On a Tuesday afternoon in February 2008, Starbucks closed all its doors to train its baristas in 7,100 stores to pour that perfect shot of espresso.  It was a huge risk.  Starbucks CEO Howard Schultz knew the company would lose millions in the three hours he would close all the coffee shops, but he bit the bullet.  The media had a hey-day, interviewing baffled customers standing at storefronts.  Critics would charge the Starbucks brand was broken.   But Schultz was confident he had done the right thing….to invest in his employees.

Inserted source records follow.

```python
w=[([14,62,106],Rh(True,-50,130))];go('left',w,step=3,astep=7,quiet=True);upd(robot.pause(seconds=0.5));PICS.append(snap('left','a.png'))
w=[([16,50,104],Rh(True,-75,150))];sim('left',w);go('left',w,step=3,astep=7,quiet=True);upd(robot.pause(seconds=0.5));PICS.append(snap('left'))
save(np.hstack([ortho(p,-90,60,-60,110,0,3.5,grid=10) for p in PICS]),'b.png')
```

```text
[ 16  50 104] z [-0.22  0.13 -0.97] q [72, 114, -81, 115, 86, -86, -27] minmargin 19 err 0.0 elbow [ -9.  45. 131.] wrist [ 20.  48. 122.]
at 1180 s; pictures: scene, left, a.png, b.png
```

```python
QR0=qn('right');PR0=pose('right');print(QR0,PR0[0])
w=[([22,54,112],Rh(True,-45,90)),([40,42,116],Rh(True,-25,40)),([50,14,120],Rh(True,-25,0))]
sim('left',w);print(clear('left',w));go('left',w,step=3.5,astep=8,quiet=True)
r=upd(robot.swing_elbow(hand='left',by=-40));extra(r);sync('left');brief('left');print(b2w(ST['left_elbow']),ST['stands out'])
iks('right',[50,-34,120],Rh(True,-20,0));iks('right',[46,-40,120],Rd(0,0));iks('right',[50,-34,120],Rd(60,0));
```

     In Shultz’s book, “Onward,” he wrote, “There are moments in our lives when we summon the courage to make choices that go against reason, against common sense and the wise counsel of people we trust.  But we lean forward nonetheless because, despite all risks and rational argument, we believethat the part we are choosing is the right and best thing to do.  We refuse to be bystanders, even if we do not know exactly where our actions will lead.”
     As a sexual assault survivor, I know it takes courage to step forward when self-defeating beliefs, fears and crippling habits keep us from living a full and abundant life.  On September 15th, you have an opportunity to be courageous….to take a few hours and invest in your own life, recovery and healing at the 2nd Annual Sexual Assault Survivors Conference at Georgia Southern University.  
     Starbucks fought for its life without losing its soul.  We should too.